Pip McKnight

Community Midwife

They are the heavily pregnant women who have fled their own country in fear of their lives and are desperately looking for help when they arrive in the UK.

And for those women who find themselves in the Sandwell and West Birmingham area, that help comes in the form of community midwife Pip McKnight.

Pip, aged 39, has played a vital role in setting up the Attwood Green Health Centre, where they provide special support to the women and their babies who arrive in the UK as asylum seekers.

She said: “Among the asylum seekers are many women in the late stages of pregnancy who’ve had a traumatic experience getting here and who may even have suffered directly from violence along the way.

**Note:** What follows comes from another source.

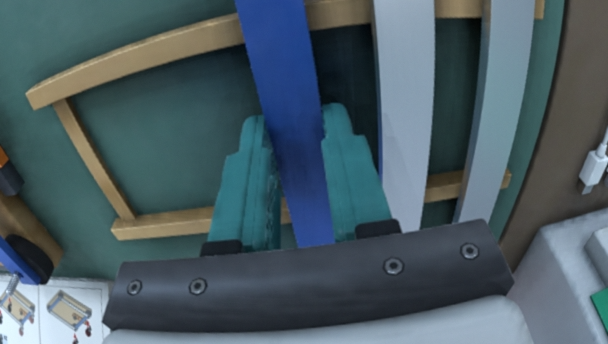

“As a midwife, I’m particularly concerned about helping women who might be at risk of a bad outcome to their pregnancy – so I wrote a pathway describing how we might take a more active role in supporting pregnant asylum seekers.”

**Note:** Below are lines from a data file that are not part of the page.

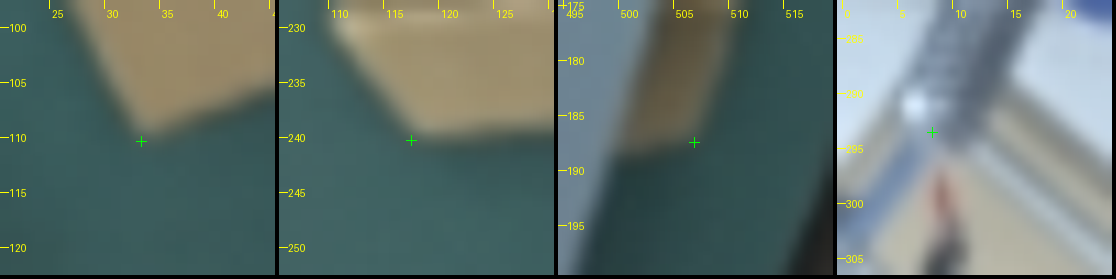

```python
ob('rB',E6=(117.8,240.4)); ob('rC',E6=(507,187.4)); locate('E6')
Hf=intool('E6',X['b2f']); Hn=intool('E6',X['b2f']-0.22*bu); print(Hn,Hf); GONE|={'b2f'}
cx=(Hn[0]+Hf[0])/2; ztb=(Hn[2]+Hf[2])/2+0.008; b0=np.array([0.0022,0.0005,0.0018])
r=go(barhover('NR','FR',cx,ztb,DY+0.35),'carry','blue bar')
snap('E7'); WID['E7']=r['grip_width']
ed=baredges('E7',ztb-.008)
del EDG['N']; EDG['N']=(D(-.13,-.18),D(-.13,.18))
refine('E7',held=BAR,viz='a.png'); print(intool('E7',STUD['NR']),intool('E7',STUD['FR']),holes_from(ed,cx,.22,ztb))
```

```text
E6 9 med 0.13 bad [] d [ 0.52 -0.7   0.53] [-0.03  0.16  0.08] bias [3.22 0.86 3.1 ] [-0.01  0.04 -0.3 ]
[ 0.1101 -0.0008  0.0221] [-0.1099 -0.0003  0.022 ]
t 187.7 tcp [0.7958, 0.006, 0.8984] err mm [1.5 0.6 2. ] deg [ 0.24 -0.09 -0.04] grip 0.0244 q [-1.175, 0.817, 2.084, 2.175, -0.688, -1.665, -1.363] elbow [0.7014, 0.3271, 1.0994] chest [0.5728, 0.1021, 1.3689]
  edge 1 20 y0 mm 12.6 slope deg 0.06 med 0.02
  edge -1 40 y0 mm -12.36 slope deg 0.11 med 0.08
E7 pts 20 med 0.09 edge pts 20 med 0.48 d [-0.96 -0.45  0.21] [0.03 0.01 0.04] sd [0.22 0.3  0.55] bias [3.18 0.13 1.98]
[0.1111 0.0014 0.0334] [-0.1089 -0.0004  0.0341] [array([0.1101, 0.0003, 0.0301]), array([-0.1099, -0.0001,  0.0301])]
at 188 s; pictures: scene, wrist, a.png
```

Pip explained why she is interested in these particular mums-to-be: “When I see these women and their babies, I hear their heart-breaking stories.

“They tell me how they had to flee their war-torn countries and how their family members have been killed.

“They have taken such a great risk to move to a safer country. I feel that I have the responsibility to make their experience within our maternity service and the NHS as positive as possible.”

Her excellent work has led to her being shortlisted for a Royal College of Midwives Award in the Reducing Inequality category.

She said of the achievement: “I was over the moon when I heard the news. I feel very proud but I know we still have a lot of work to do to improve the care for this group.”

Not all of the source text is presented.